設立の趣旨

昨年(平成23年)8月「スポーツ基本法」が施行されました.これは50年前に制定された「スポーツ振興法」が全面改正されたものです.「スポーツ基本法」では「スポーツは世界共通の人類の文化である」と明記され,「スポーツ立国」を実現するという決意が述べられています.また,トップアスリートへの支援と地域スポーツの活性化がスポーツ振興の両輪として位置づけられています.こうした我が国のスポーツ界の大きな変化の中,ハンドボール界においても,ハンドボールを文化として学び,その価値を高め,次の世代に伝承していくことが求められています.ハンドボールに関わる私たちは「スポーツ基本法」の理念のもと,日本代表チームを頂点とした競技力向上を支援する活動と幼少期から高齢期までのさまざまな人々がハンドボールを楽しめる環境を整備する活動に努めなければなりません.

現在,ハンドボールの指導,普及について議論する場としては,「ハンドボールコーチング研究会」と「ハンドボール研究集会」があります.これらはいずれも(財)日本ハンドボール協会の活動であり,前者は競技力を高めるための道筋を見出す大学教員を中心に,後者は学校体育における運動教材としてのハンドボールを研究実践する小学校教員を中心に行われています.しかし我が国にはこの他に,ハンドボールの普及発展のための力強い人材が数多くいます.それは,ハンドボールに関する科学的研究に携わる研究者,コーチング,トレーニング,レフェリングに携わる指導者,実践者の方々です.そこでこの度,これまでの研究会の枠組みを超え,研究者,指導者,実践者が一同に会し,活発な議論が行える場として,新しく日本ハンドボール学会を設立することにしました.その目的は「ハンドボールに関する科学的研究及びハンドボールに携わる研究者,指導者,実践者相互の交流を促進し,ハンドボールの普及発展に寄与する知を創造すること」です.
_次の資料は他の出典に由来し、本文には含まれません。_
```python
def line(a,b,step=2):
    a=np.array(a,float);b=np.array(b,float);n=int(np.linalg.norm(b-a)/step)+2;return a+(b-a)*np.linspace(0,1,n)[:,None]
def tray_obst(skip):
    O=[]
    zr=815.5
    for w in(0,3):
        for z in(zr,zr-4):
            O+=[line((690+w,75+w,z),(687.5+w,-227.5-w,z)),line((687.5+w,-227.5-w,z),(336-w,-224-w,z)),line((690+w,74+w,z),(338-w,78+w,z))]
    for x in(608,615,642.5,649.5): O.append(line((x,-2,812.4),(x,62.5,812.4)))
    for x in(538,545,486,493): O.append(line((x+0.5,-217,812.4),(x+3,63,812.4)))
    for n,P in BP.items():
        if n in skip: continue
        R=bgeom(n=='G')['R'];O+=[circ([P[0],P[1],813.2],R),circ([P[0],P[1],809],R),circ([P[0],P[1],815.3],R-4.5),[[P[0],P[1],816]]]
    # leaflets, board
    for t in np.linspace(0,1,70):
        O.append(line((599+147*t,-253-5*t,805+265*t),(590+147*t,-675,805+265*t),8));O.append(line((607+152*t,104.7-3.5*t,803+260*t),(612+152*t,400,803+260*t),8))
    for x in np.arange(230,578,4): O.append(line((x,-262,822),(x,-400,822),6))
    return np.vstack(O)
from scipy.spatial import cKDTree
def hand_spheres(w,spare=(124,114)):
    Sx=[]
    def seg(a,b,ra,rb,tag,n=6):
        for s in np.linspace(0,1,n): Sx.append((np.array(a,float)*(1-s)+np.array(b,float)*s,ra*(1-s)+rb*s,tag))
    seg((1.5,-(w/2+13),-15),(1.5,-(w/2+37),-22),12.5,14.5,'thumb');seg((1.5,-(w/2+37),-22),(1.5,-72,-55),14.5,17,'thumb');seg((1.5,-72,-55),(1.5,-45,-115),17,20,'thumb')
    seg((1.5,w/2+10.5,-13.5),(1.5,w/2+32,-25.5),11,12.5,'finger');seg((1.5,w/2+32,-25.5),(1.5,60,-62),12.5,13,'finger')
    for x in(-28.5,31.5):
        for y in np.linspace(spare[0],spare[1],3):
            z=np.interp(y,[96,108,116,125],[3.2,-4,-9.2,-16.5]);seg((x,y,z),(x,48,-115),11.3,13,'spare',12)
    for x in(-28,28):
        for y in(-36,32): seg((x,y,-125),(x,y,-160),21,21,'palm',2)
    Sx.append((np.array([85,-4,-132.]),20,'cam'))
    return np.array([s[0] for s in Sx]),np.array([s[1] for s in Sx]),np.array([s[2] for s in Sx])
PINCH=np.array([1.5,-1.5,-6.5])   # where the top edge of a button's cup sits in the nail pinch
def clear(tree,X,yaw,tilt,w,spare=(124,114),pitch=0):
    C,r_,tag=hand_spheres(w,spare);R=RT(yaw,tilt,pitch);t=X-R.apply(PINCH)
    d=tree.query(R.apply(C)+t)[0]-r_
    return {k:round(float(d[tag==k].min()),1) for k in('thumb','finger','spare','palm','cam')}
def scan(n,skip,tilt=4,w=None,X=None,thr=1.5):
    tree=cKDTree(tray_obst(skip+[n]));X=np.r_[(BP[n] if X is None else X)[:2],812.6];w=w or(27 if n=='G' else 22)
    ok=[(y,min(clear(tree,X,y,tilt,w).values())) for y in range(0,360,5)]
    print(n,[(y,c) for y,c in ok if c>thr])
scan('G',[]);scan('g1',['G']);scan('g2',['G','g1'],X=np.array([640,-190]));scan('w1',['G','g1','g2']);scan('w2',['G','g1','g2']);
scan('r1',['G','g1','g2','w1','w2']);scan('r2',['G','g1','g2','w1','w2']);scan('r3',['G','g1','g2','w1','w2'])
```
日本ハンドボール学会では2つの知を創造し,体系化していきたいと考えています.1つは理論知と呼ばれ,主に自然科学的方法や人文・社会科学的方法を用いて明らかにされる知です.そこではハンドボールにおけるゲームやプレーの構造,トレーニング内容や方法の有効性などが明らかにされます.もう1つは実践知と呼ばれ,身体的訓練において初めて習得される行為とともにある知です.これは,現場に生きる選手,指導者,レフェリー,トレーナーたちが自らの実践活動を振り返り,記述することを通して示されます.

知を創造し,体系化するという営みは,今行われている実践活動の目的や意味を明らかにし,これからの方向性を示すことに繋がります.それと同時に,現在認められているコーチング,トレーニングなどの価値や枠組み自体を疑う行為にもなり得ます.日本ハンドボール学会では,ハンドボールを普及発展させるための問題意識を持ち続け,実践に役立つ知を創造していきたいと考えています.